I wouldn't say that was my big takeaway of this paper or trial. The takeaway I got was there is a giant overall survival benefit for our youngest breast cancer patients to ovarian function suppression over tamoxifen. Sure, there are some low risk patients, where Tam alone is fine, but the majority of super young breast cancer patients present at later stage. If you’re going to give chemo then do not give tamoxifen alone, this needs to be more widely accepted in the community, as it’s been 15 years and the uptake is still too low. Too many oncologists do not give the youngest patients ovarian suppression, as they don't like dealing with how unpopular it is with patients, and difficult it is for patients.
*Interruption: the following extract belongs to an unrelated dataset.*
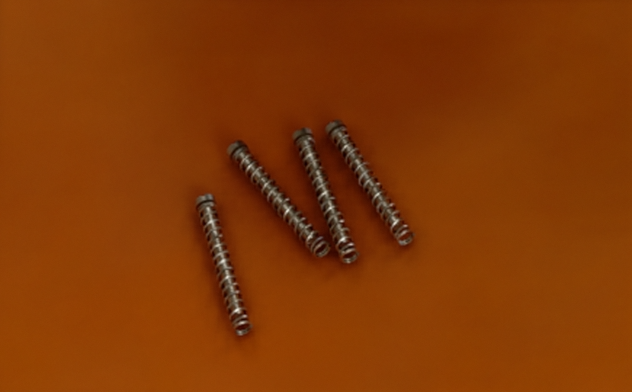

Yes it is hard, but it saves lives and it’s our duty to our patients to work with them on side effect management and not just abandon so easily when things get tough, as this is likely our most effective weapon in premenopausal ER breast cancer. We are failing our very young breast cancer patients who have the highest mortality from breast cancer when we do not strongly recommend this and then HELP patients with their side effects so they can stay compliant. This often take a lot of time and extra visits, but it really is so important.
#Breastcancer #SOFT #TEXT
SOFT/TEXT 15-year final results: tamoxifen remains reasonable for low-risk premenopausal HR disease; in young, HER2−, high-risk patients, OFS—and especially exemestane OFS—provides a stronger endocrine backbone.